Глэдис надолго задумалась.
– Такое дело сразу не делается, Крошка Люша. Тут надо, как у вас говорят, хорошенько обмозговать. Узнать от цыган можно, наверное. Есть еще такие, которые Лялю Розанову помнят… Но… танцуешь ты, Крошка Люша, интересно весьма… А петь можешь?
– Могу, – кивнула Люша. – Как Ляля Розанова, это вряд ли, конечно. Меня ж не учил никто. Но могу. Степка говорил, что я те же песни пою куда лучше, чем артистки на ярмарке.
– Надо думать, – повторила Глэдис Макдауэлл. – Что сказать цыганам, да как подать, да как время выбрать.

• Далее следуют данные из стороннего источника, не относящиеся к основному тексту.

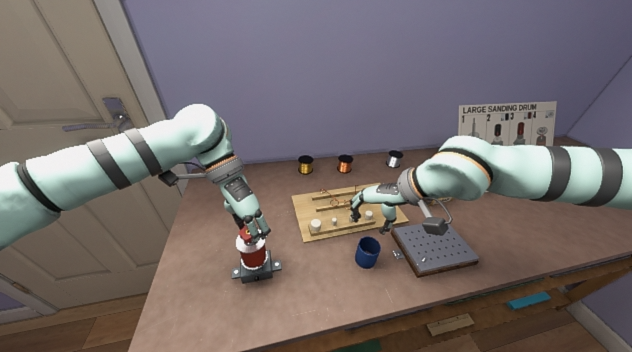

Пока два-три дня поживешь тихо у меня, заодно и у вас на Хитровке все поуляжется… А там поглядим…
– Спасибо тебе, тетя Глэдис!
– Да на здоровье, как у вас говорят, лишь бы на пользу пошло! – откликнулась Глэдис и добавила задумчиво: – А вдруг да и не соврали мне тогда цыганские-то приметы…
Украшения
Очень жаль, что нельзя никому показать и рассказать. Отец запретил и караулит. А мне невтерпеж. Один раз я даже Трезорку кухонного привела (отец усмехнулся, но разрешил). Песик как увидел меня всю в золоте да в камнях самоцветных, так начал истошно лаять и остановиться не мог. Пришлось выгнать его. Кто ж еще? Пелагея – сама по сказкам мастерица. Про Груню отец и слышать не хочет и никогда ее в свою половину не допустит. Остается Степка. Накануне я ему, ничего не объясняя, велела на крыше схорониться, веревку приготовить и ждать от меня сигнала. Он поворчал, конечно, но согласился, потому что любопытства в нем не меньше, чем во мне самой.

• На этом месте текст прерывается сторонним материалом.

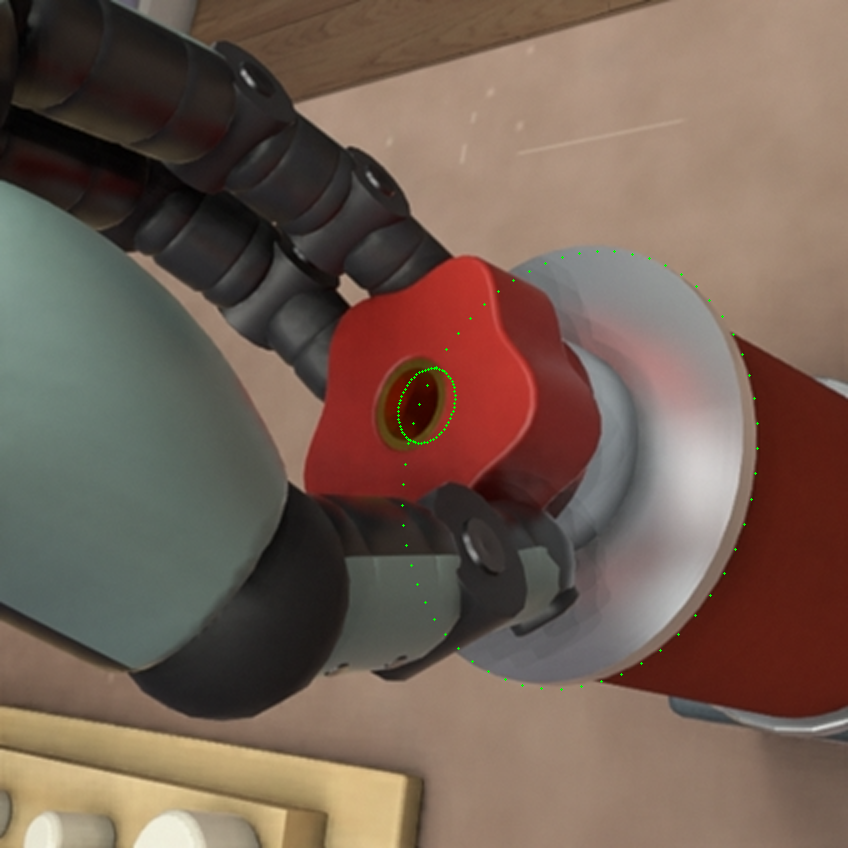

Была я весь вечер как шелковая. Умылась, волосы дала расчесать, переоделась в ночное (обычно ложилась в чем была или уж, если силой грязное заставят снять, голой), молитву с Пелагеей прочла… Нянюшка даже насторожилась, все время лоб мне щупала и запор на двери три раза проверила, чтоб я ночью не сбежала куда (зря она беспокоится – ключ-то от двери у меня давно есть, а засов только снаружи задвинуть можно).

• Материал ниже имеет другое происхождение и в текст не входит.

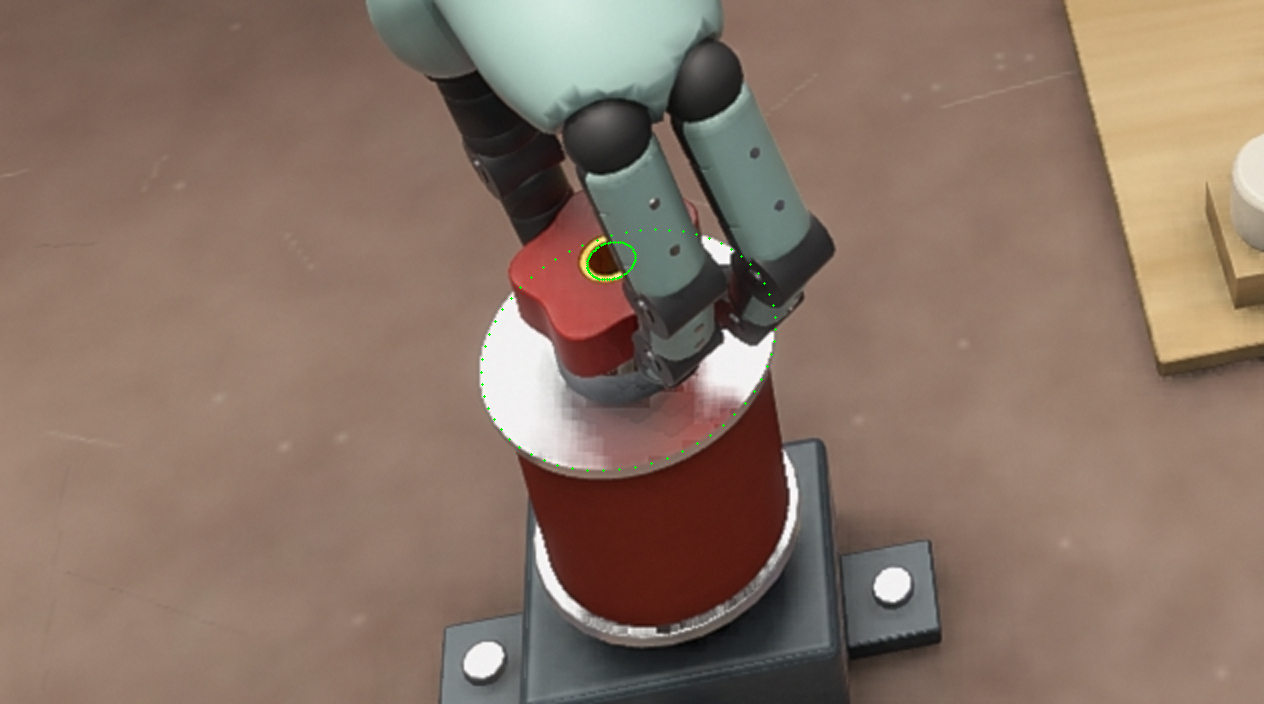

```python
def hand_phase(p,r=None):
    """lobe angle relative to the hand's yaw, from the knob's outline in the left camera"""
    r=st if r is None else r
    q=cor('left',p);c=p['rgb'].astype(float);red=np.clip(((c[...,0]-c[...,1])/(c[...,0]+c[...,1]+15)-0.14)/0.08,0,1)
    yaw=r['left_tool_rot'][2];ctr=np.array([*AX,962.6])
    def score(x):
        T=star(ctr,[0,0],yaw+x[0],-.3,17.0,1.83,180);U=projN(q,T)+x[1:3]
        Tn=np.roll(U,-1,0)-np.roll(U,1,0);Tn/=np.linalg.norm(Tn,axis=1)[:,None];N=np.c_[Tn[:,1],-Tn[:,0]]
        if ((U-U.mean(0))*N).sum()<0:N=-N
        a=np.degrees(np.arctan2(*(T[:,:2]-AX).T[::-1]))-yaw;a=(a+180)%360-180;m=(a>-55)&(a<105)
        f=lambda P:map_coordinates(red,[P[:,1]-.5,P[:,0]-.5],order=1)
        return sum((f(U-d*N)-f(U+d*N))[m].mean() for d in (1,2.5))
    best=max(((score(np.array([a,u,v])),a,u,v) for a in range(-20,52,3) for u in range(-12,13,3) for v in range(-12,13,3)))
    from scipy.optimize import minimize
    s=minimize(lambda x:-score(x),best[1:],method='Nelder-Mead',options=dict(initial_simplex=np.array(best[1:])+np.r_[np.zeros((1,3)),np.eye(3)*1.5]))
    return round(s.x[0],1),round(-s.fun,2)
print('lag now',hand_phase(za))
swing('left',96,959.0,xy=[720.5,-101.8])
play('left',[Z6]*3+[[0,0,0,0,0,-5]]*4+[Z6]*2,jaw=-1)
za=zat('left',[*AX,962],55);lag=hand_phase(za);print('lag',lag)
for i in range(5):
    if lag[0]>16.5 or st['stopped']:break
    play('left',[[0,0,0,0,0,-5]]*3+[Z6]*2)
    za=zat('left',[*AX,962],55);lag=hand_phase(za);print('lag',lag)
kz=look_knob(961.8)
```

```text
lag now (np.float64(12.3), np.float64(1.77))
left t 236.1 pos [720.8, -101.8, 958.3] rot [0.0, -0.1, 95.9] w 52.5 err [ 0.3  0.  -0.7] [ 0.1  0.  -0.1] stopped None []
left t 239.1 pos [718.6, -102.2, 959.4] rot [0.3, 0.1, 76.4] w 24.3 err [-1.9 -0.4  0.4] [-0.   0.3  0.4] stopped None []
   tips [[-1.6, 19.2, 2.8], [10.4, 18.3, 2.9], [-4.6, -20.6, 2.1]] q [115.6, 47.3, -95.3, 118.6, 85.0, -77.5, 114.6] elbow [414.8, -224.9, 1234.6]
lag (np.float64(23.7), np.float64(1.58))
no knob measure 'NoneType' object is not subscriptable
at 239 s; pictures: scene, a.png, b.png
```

Наутро отцу доложила, что вела я себя странно тихо и не привязалась ли какая болезнь? Отец от нянюшкиных опасений отмахнулся, долго в кабинете мне про Америку рассказывал (это мне нравится, хотя большую часть я уже в книжках прочла, но глобус крутить и рассматривать все равно интересно), а потом, как обещал, пустил меня в мамину комнату и снаружи запер, сказав, что через час придет. Как я украшаюсь и прихорашиваюсь, ему смотреть странно – наверное, мать мою вспоминает или еще что: по лицу его словно всякие картины проходят, как будто воск плавится или тени на стене. Я как-то у нянюшки спросила: что это? Она объяснила, что промеж людьми это называется чувства и воспоминания, но мне того не понять, потому что все мои чувства – это драться и обстановку вокруг себя крушить или уж сидеть, в угол забившись.
Как отец вышел, так я сразу красоту навела, окно отворила и Степке маленьким зеркальцем на липу зайчик пустила. У нас давно с ним сигналы условлены: три раза снизу вверх – «все в порядке, путь свободен, действуй, как договаривались».
Степка по веревке спустился, на подоконнике сел, ноги свесил и тут меня увидал.
Эхма! У него лицо мигом сделалось как у торбеевского дурачка Юшки! Только что слюни не пустил. Вот мне было удовольствие поглядеть!